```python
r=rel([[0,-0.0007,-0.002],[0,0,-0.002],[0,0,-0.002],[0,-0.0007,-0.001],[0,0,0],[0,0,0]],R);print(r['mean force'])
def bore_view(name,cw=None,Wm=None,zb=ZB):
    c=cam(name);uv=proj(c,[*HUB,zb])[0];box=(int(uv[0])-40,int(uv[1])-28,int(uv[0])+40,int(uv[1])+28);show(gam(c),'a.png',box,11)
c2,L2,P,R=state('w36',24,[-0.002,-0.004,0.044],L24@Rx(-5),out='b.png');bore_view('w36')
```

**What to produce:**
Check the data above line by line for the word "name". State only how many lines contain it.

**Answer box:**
2